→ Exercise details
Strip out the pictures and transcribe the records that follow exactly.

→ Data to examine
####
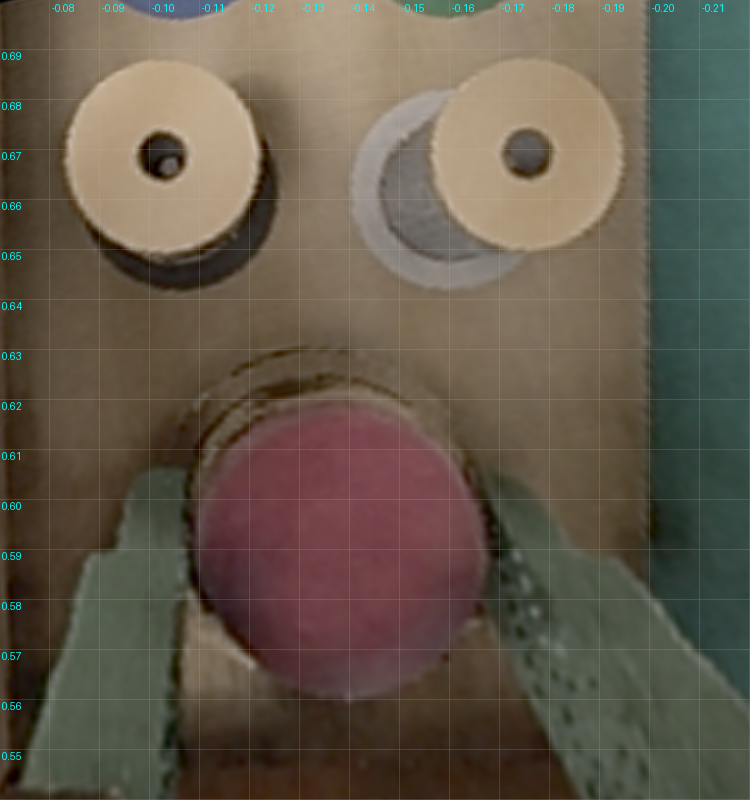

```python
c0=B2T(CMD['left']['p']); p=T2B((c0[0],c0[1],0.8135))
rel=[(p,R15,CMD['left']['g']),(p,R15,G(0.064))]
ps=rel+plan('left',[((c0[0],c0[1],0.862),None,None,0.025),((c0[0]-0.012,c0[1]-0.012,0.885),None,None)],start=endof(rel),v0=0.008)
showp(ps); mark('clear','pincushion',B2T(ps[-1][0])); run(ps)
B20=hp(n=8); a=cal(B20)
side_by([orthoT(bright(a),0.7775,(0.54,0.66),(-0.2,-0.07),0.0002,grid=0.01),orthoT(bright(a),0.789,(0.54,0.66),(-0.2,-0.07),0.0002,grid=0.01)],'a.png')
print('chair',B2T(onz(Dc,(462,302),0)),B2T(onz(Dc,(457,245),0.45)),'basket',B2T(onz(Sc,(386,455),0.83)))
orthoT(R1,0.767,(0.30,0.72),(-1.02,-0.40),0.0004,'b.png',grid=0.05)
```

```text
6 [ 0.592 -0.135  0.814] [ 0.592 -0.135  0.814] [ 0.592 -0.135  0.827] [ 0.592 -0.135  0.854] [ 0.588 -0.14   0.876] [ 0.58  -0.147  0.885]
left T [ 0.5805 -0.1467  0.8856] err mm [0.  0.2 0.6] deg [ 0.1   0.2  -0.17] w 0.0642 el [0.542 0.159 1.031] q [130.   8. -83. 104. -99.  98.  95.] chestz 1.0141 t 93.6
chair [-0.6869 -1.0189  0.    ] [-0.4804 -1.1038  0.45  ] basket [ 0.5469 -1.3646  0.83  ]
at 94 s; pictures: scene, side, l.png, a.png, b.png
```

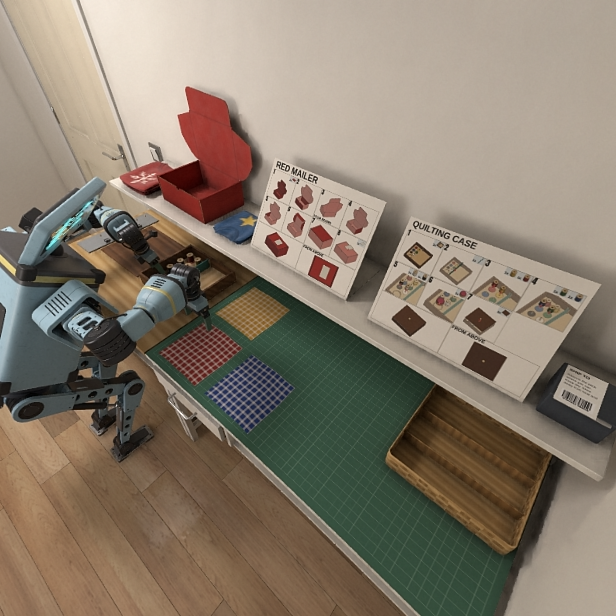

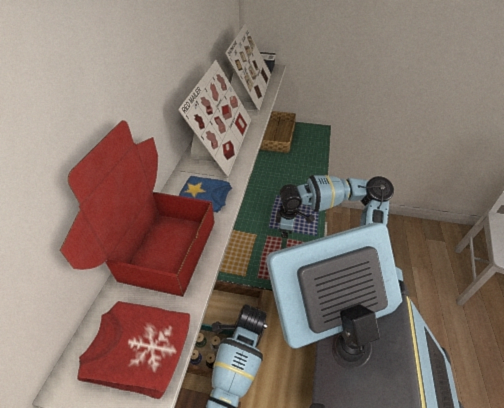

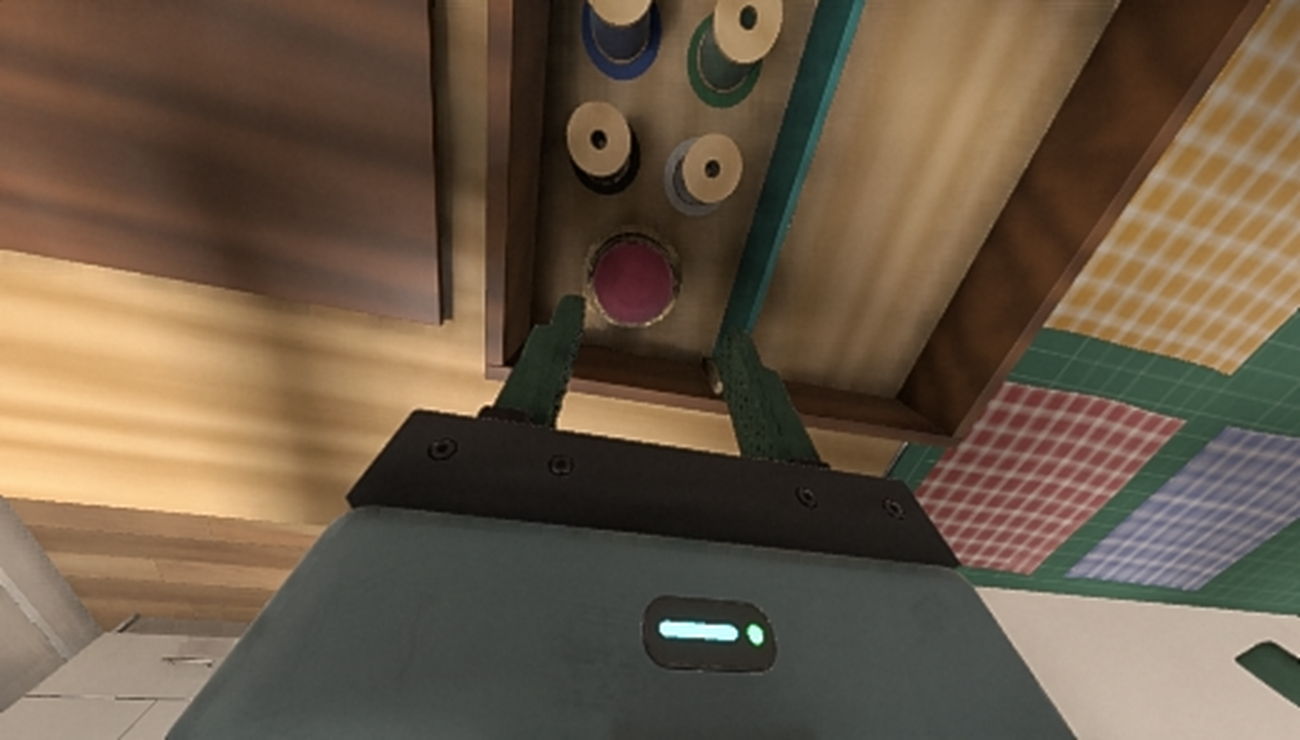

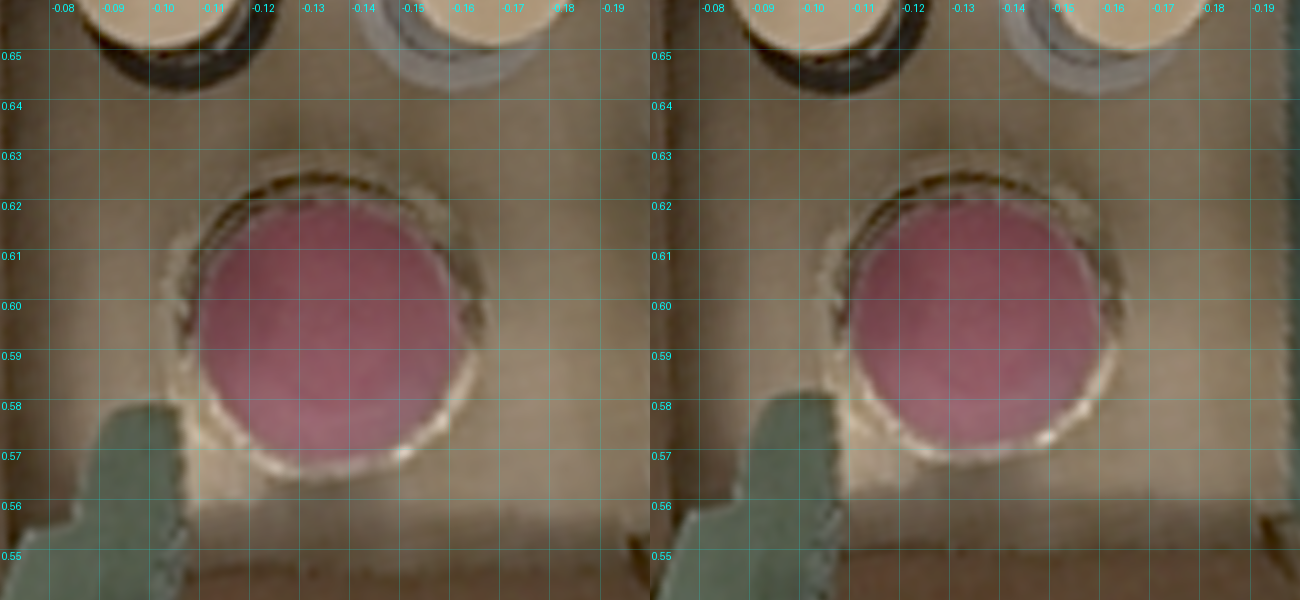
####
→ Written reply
```python
c0=B2T(CMD['left']['p']); p=T2B((c0[0],c0[1],0.8135))
rel=[(p,R15,CMD['left']['g']),(p,R15,G(0.064))]
ps=rel+plan('left',[((c0[0],c0[1],0.862),None,None,0.025),((c0[0]-0.012,c0[1]-0.012,0.885),None,None)],start=endof(rel),v0=0.008)
showp(ps); mark('clear','pincushion',B2T(ps[-1][0])); run(ps)
B20=hp(n=8); a=cal(B20)
side_by([orthoT(bright(a),0.7775,(0.54,0.66),(-0.2,-0.07),0.0002,grid=0.01),orthoT(bright(a),0.789,(0.54,0.66),(-0.2,-0.07),0.0002,grid=0.01)],'a.png')
print('chair',B2T(onz(Dc,(462,302),0)),B2T(onz(Dc,(457,245),0.45)),'basket',B2T(onz(Sc,(386,455),0.83)))
orthoT(R1,0.767,(0.30,0.72),(-1.02,-0.40),0.0004,'b.png',grid=0.05)
```

```text
6 [ 0.592 -0.135  0.814] [ 0.592 -0.135  0.814] [ 0.592 -0.135  0.827] [ 0.592 -0.135  0.854] [ 0.588 -0.14   0.876] [ 0.58  -0.147  0.885]
left T [ 0.5805 -0.1467  0.8856] err mm [0.  0.2 0.6] deg [ 0.1   0.2  -0.17] w 0.0642 el [0.542 0.159 1.031] q [130.   8. -83. 104. -99.  98.  95.] chestz 1.0141 t 93.6
chair [-0.6869 -1.0189  0.    ] [-0.4804 -1.1038  0.45  ] basket [ 0.5469 -1.3646  0.83  ]
at 94 s; pictures: scene, side, l.png, a.png, b.png
```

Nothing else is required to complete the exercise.